Unlike British barmaids, the girls pulled no beer pump handles. In fact there was no draught beer available. Drinks came in bottles and were served by Chinese ‘boys’ who could be any age from 20 to 70 or thereabouts. The girls decorated the joint, sat with the lads and coaxed by various means ‘drinks’ – usually coloured water or tea – out of them.

Sapper Mann took me along to the Handy Bar where the long-legged, busty beauty of one girl, Nadya, had John Thomas up in appreciation long before she joined us at the Sapper’s invitation. He had the cash. I didn’t. He felt generous – willing and ready to play the host for  newcomer.

Leg! I loved ‘em. Nadya had a pair that dazzled the eyes – long, shapely, stocking-clad, supported by high-heeled, shiny shoes. And her neckline was low enough to suggest that a couple of size 38s might break loose if she bent any lower over the table. I, for one, was ready to catch them!

Dark-haired, brown-eyed, she resembled Dorothy Lamour though it would have been a pity to cover up those legs with a sarong.

She noticed that my eyes were bulging and immediately found that there was something wrong with one of her shoes. She stood up, placed one foot on the chair so that I got almost a worm’s-eye view up to suspender-belt height, bent forward, which temporarily had my eyes going up and down like a yo-yo, and began to fiddle about with the ‘offending’ footwear.

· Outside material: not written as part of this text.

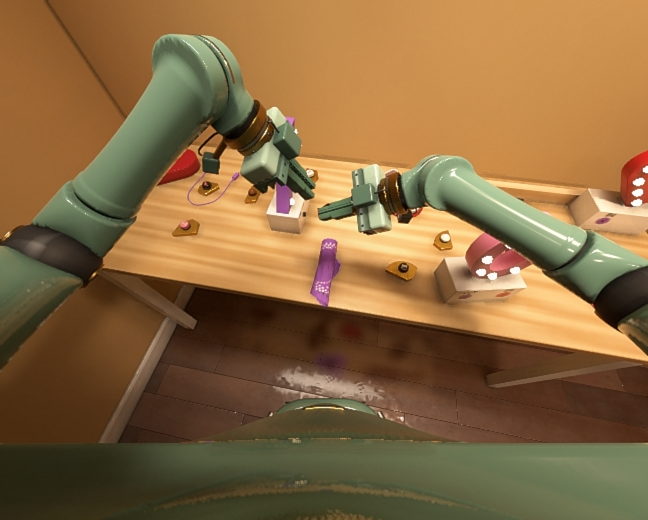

Like Olga Polovski, the Russian spy, she was in imminent danger. Poor old Olga, so the story had it, was going to be executed by a firing squad for conning Allied secrets in World War One. She appeared before the squad in a fur coat and, as the men in front of her took aim with their rifles, discarded the garment to stand completely and beautifully naked. She fell dead – riddled with fly buttons.

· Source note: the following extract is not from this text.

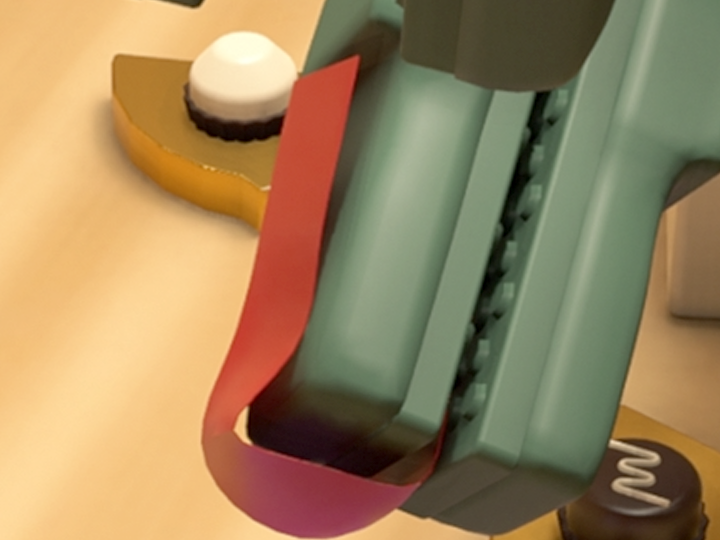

Certainly the strain on my flies was intense, a point which Nadya had duly noted. Tumescence had to be maintained – it meant generosity, drinks. The leg show continued. She had considered the lure of bosom and, after weighing up my reaction carefully, had come to the conclusion that while I might be a tit man it was for certain that legs would arouse benevolence as far as I was concerned. She was right.

Unfortunately, my financial embarrassment stopped me ordering another round and Sapper was obviously reaching zero mark. He suggested we should leave.

Ralph Shaw, Sin City, (Everest Books, 1973, London)

 

 

(1) The troopship SS Dilwara built by the British India Line in 1936 and operating under charter to the British government. The Dilwara could carry 1,150 troops a voyage.